Pihak pengelola melarang wisatawan berenang dan membuat trotoar baru untuk  mencegah pengunjung menginjak-injak ekosistem pesisir yang rapuh.
"Ketika Maya Bay akhirnya dibuka kembali pada awal  2022, jumlah pengunjung berkurang dari sebelumnya sekitar 7000 menjadi sekitar 400 per hari, kata Thon Thamrongnawasawat, kepala tim restorasi.
Lanjut Thamrongnawasawat kebijakan ini  adalah salah satu aksi kelautan paling sukses selama bertahun-tahun, tidak hanya bagi Thailand tapi juga bagi seluruh dunia.
Bhutan Naikan Biaya bagi Wisatawan
DW juga mengungkapkan kesadaran pentingnya pariwisata berkelanjutan  membuat Kerajaan Kecil Bhutan di Hilmalaya menginvestasikan pendapatan pajak untuk konservasi dan keberlanjutan melalui penanaman pohon, pembersihan dan pemeliharaan jalan setapak, serta listrik transportasi.
Biaya tersebut telah membantu Bhutan menjadi satu-satunya negara dengan karbon negatif di Asia Selatan karena hutan lindungnya terus menyimpan lebih banyak karbon daripada emisi negara tersebut.
Bhutan juga memperkenalkan  Biaya Pembangunan Berkelanjutan (SDF) sebesar USD65 per wisatawan  sekitar tiga dekade lalu untuk membatasi pariwisata massal di negara pegunungan tersebut.
Dana tersebut juga digunakan untuk mengatasi kerentanan yang tinggi terhadap perubahan iklim, yang dampaknya berkisar dari kekeringan parah hingga pencairan gletser.
Bahkan pada 2022, pemerintah Bhutan menaikkan biaya harian menjadi USD200 dolar per orang ketika pariwisata dibuka kembali setelah pandemic.

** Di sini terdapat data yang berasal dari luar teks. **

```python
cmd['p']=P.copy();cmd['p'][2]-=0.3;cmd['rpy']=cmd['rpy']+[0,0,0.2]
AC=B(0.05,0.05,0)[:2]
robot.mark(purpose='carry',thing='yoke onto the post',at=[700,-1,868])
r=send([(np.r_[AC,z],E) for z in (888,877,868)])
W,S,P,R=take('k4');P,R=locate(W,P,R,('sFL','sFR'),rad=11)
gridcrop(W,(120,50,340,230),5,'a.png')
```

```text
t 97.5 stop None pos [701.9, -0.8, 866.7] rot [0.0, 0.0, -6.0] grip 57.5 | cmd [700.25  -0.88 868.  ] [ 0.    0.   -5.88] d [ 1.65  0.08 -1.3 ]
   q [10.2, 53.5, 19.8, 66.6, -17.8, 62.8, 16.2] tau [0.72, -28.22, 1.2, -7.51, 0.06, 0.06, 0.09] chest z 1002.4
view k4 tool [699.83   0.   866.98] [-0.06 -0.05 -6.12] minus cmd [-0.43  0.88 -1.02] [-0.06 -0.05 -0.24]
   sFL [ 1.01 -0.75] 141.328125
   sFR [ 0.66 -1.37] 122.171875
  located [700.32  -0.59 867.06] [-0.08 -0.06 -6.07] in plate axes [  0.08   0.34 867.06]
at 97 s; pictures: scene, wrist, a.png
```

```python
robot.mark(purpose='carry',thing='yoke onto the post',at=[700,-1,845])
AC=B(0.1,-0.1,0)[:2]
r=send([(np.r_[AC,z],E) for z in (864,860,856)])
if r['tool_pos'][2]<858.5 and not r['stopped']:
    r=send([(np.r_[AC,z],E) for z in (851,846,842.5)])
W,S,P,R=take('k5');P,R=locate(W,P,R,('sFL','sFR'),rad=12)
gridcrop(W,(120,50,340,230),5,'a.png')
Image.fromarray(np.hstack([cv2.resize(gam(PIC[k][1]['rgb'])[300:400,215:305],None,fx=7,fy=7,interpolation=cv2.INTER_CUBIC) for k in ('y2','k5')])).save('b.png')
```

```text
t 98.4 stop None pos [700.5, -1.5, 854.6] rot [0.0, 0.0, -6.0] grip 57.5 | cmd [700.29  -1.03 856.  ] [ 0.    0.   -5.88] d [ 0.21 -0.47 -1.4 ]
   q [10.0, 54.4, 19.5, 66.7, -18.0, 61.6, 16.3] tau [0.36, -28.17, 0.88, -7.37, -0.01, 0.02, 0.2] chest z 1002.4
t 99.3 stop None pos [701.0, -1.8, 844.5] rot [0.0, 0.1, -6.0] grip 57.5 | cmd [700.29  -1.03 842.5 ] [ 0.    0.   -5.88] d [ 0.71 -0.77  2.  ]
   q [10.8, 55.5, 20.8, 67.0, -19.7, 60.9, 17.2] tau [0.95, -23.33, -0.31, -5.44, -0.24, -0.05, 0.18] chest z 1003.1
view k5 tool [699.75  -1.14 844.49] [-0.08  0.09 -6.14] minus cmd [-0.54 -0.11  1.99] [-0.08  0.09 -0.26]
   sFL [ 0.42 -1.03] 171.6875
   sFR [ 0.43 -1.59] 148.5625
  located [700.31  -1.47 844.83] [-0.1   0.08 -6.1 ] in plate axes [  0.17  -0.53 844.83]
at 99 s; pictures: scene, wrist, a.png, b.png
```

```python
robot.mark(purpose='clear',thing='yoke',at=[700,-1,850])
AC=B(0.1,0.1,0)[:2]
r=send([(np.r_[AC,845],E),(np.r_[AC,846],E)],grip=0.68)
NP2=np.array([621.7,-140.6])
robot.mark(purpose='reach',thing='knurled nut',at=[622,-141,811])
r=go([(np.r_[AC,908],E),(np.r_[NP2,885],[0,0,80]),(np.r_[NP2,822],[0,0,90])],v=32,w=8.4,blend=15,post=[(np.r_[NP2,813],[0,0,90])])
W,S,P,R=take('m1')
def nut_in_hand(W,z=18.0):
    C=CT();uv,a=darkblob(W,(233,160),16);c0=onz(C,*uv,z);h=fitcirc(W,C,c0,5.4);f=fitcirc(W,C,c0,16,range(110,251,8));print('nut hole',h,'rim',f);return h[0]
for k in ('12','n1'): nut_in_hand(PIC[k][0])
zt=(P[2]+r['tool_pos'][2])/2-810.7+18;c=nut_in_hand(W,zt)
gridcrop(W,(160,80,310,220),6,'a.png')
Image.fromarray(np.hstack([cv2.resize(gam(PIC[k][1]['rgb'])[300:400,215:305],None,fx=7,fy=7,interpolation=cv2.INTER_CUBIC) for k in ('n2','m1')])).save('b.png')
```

Uang tunai tersebut akan digunakan untuk mengimbangi emisi pariwisata.
Namun kenaikan tarif tersebut memukul jumlah wisatawan dan mengakibatkan kerugian di seluruh sektor. Pada Agustus 2023, Bhutan mengurangi separuh jumlah tersebut menjadi USD100 untuk menstimulasi pariwisata seiring dengan upaya menjaga keseimbangan antara perlindungan iklim dan perekonomian lokal.
Memang bukan hal mudah menyeimbangan kepentingan ekonomi dan lingkungan di dunia pariwisata.